Friday, August 13, 2010

A Good Day


As anyone who reads this knows, I haven't been doing too well lately. I've been depressed a lot, and when I'm not I'm just "okay". I'm not happy or anything. I've been having trouble creating art, which doesn't make me feel too great, since that's one of the things I've always done to cope. If I can't do that, I'm not myself. It takes quite a lot to cheer me up or make me anything other than just "in the middle". But the last couple of weeks have been great.

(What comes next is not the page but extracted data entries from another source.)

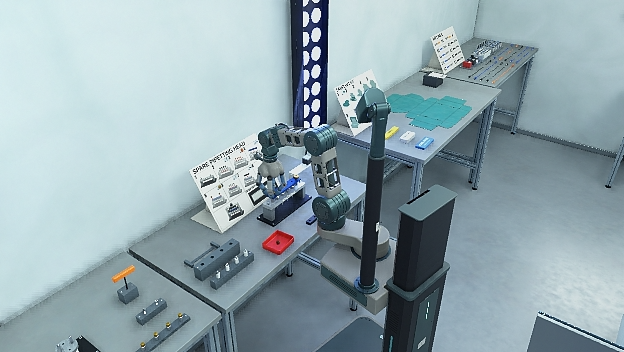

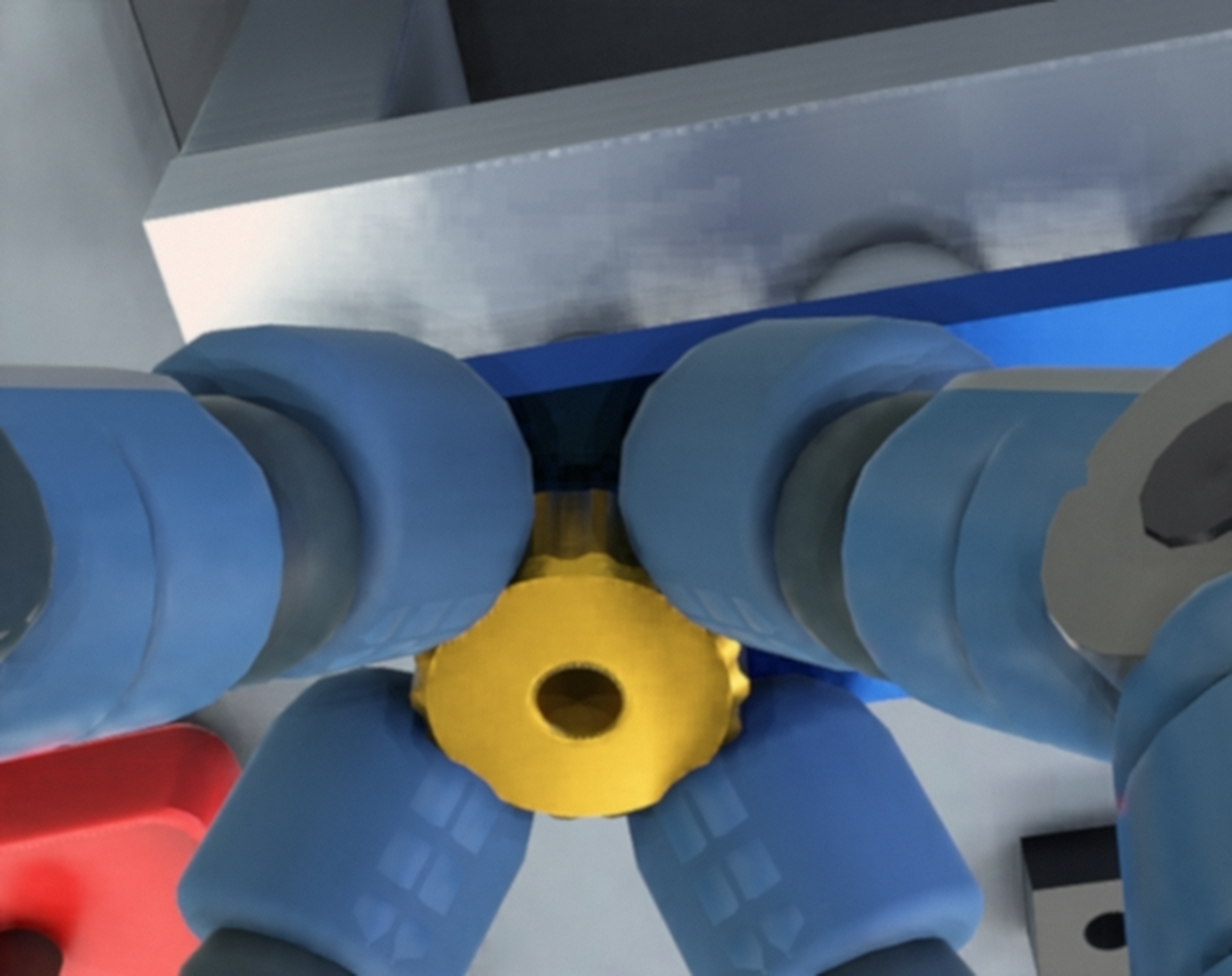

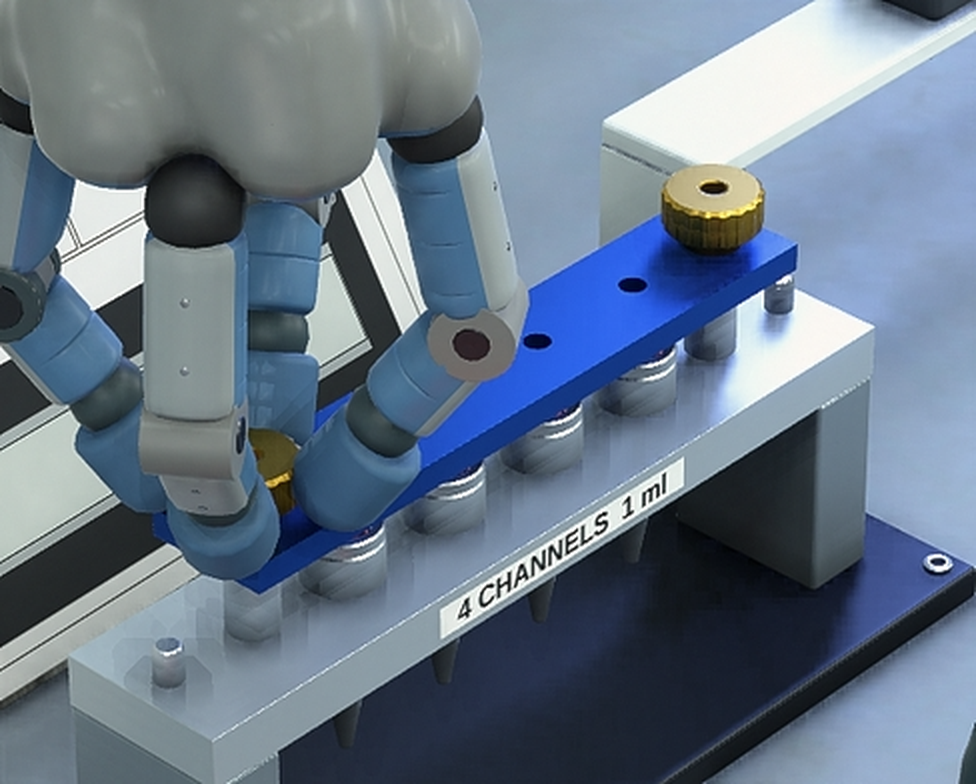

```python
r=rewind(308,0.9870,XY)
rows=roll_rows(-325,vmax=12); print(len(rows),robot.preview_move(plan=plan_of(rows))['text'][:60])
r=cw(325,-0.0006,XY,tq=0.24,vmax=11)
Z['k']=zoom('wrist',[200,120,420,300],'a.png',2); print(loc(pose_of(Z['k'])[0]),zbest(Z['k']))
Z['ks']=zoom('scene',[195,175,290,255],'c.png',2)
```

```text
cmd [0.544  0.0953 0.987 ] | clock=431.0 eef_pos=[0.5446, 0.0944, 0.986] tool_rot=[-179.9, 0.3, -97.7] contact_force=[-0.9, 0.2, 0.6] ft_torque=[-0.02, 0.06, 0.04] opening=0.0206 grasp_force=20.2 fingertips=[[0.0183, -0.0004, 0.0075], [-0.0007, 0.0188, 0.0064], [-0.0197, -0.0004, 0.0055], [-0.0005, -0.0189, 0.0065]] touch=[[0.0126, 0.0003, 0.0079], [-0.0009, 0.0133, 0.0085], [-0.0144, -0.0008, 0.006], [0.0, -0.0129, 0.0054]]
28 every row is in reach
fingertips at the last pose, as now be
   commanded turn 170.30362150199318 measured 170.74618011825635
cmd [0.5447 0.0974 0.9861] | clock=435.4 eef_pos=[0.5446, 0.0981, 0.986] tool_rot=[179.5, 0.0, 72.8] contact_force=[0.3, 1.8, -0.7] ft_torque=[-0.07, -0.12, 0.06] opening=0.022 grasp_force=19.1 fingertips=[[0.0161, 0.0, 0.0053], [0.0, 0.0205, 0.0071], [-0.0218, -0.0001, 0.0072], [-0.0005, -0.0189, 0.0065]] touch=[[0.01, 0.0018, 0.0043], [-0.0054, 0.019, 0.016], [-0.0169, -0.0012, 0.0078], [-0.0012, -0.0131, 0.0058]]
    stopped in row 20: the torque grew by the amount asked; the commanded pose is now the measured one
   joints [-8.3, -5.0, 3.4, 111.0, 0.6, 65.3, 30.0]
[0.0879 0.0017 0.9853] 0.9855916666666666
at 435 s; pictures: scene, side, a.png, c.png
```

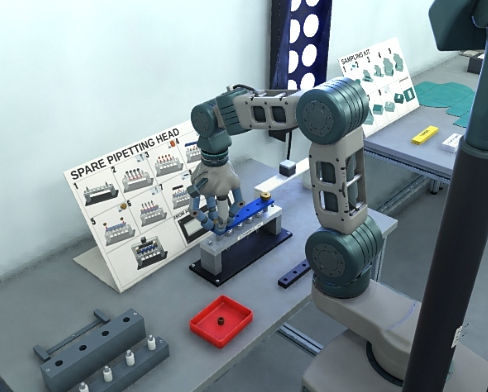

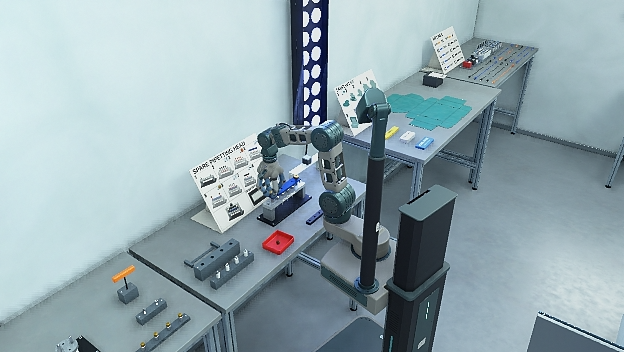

My sister came to visit. She brought my nephew, who, for some reason, isn't scared of me, even though I'm grumpy quite a bit. I always feel like I'm nothing to want to visit, but it was good to see them and go out and do tourist things. We went out to eat a lot and did some shopping
(low-cost shopping, since none of us really has a lot of money--I'm talking Goodwill and Ross and whatnot). We went to the zoo and fed the lorries. For one week, we went up to Fort Worth to visit my sis' in-laws. There, we did more shopping, since there's not a whole lot else to do, except go out to eat. One day, the in-laws watched little E, so sis and I could go to a concert. We drove to Dallas (about an hour away) to the House of Blues to see Crowded House. I'm pretty petite (I'm only 4'9"), so I wanted to get there really early since the floor, where our tickets were, was general admission. If I'm not in front, I can't see a thing. Even if that person were only 5' tall, that's too much for me. However, it was 107F and we really didn't want to wait outside. One woman told us, when we walked in, that if we spent $15 in the restaurant or shop, we could wait inside and skip the line. That was fine with us as we would have probably spent that in the shop anyway. So, we bought a couple of things in the shop. I bought a travel mug with the House of Blues logo and a keychain. It was only around 3:30 pm, so we had a long wait since the doors didn't open until 7. The good part about that was that we could hear the sound check through the open doors of the room where the show would be.

A little while later, a couple of other women joined us, and we had fun talking about music and TV shows and such. When the doors opened, we all ran down to the front of the stage and had perfect viewing, except for the speakers that were in front. The stage was exceptionally high, so these blocked my view of the back of the stage. However, I wouldn't complain, since it was a great place regardless. The band were awesome, as usual. They were funny and had us laughing and smiling the whole way through. Also, they let us bring cameras in (no video or flash photography), and my camera has a low-light setting that doesn't use the flash. So I got some great shots, and we all traded the camera around every now and then to get some different perspectives. At the end of the show, as the staff were clearing the stage, they handed out guitar picks, etc., and I got one of Mark Hart's guitar picks, which even had his name on it.

Afterwards, we went out to the back door, and we were able to meet the band and get autographs. They were exceptionally sweet and really funny. Nick Seymour even let us take a photo with him (I'm sure the other guys would have, too, but we didn't get to ask, however, they did sign autographs and chat with us). When we walked back to our cars, we were all screaming and jumping up and down like teenagers. I haven't felt that happy in a long time.

Sis and I also saw a-ha in LA in May, which was my birthday present to myself, to go on a trip out there. I hardly ever get to go to concerts, and this one meant a lot to me, since a-ha were the first concert I'd ever been to, and this was the first time they'd toured the US since 1986. It's also their last tour EVER, since they are breaking up after this. I have been a fan of theirs since the beginning and it was great to hear all their newer songs live, since I'd never heard them live before. It was hard not to cry, knowing it would all end, but it was amazing. So, for me, that's two great concerts in one year, which is rare for me. I just wish I could feel that way all the time.